If you were "charged" with a crime, then obviously there was enough probable cause for you to be arrested (you didn't say you were convicted or if the case ever went to trial).

The easiest, most simple answer to the question:

I feared for my safety (the safety of others) and I fired in the defensive of my life (or the life of others). Before any further questioning, I would like to talk to an attorney.

How in the heck can those two sentences get you into trouble? Saying nothing, however, can.
 
I am a practicing criminal defense lawyer, and I have seen many more people talk themselves into bigger problems than talk themselves out of a charge in the first place. I have also seen cops lie, cheat, and threaten a suspect's family members to get him to confess (not all are like that, just as not all lawyers are crooks). Folks in the Northwest have probably heard of the Wenatchee witch hunts a few years ago, where an overaggressive detective got a bunch of people to confess to being child molesters when they actually had done nothing at all. Most of them are now out of prison, after being there for several years before the truth came out.

I don't think it's realistic to expect that you can just say "I was in fear" and then shut up; it goes against all your instincts after an adrenaline dump, and the cops will ask follow up questions. Not talking at all is a lot easier to remember and keep straight. The magic words are "I want to talk to my lawyer"; anything you say in response to a question after that can't be used against you. When you get home, write a letter to your lawyer detailing everything you can remember. A lawyer will go to jail himself before handing over an attorney-client letter, and no judge will allow it into evidence if someone does get it.

Obviously, who you are, who the shootee is, and where it happened will carry a lot more weight than anything you say. If you shoot someone behind the Bucket of Blood Tavern at 2:00 AM while drunk, you're going to have a hard time selling self defense. If the psycho ex you have a restraining order against kicks in your door and comes at you with an ax, the cops will pat you on the back and walk away.

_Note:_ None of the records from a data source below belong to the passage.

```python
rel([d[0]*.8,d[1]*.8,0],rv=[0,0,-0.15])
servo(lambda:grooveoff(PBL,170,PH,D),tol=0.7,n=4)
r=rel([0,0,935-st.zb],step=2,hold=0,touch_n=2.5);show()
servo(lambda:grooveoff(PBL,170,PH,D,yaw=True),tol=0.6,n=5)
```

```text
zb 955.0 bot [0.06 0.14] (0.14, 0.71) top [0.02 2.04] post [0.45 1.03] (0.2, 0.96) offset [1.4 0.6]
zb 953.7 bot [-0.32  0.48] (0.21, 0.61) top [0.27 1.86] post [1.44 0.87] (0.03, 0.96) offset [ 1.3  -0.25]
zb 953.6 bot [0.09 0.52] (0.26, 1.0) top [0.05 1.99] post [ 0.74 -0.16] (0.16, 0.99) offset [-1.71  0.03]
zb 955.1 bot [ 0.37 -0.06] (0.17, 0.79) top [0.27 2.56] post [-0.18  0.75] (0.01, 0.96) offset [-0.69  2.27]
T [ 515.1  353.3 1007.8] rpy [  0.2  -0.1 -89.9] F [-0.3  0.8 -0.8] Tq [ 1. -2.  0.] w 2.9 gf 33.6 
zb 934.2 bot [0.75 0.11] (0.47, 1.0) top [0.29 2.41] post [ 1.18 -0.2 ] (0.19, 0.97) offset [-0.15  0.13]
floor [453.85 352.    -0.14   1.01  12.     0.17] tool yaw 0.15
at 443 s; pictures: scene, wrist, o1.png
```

Bottom line, you can't improve the situation by talking. SHUT THE HELL UP!
 
p35...

"I am a practicing criminal defense lawyer..."

Goody! Please raise your right hand and swear to tell the truth.

Did you read the Ayoob article which started this whole thread? If so, what is your take on what happened and why the accused went to jail.

You presented to very different, virtually opposite scenarios to prove your point, but what about what I refered to as virtually neutral ground? It was neither his home nor the Tavern scenario. A hysterical woman is screaming that he killed her husband, the gross evidence supports that accusation somewhat, yet the accused offered no explanation.

" I don't think it's realistic to expect that you can just say "I was in fear" and then shut up; it goes against all your instincts after an adrenaline dump, and the cops will ask follow up questions."

Most of the people on this board probably practise to survive a lethal encounter without panicking. Is it unreasonable to think that they cannot practise to at least offer a basic explanation to an LEO of what happened without panicking there?

I think threads like this help prepare us at least a little bit for that situation.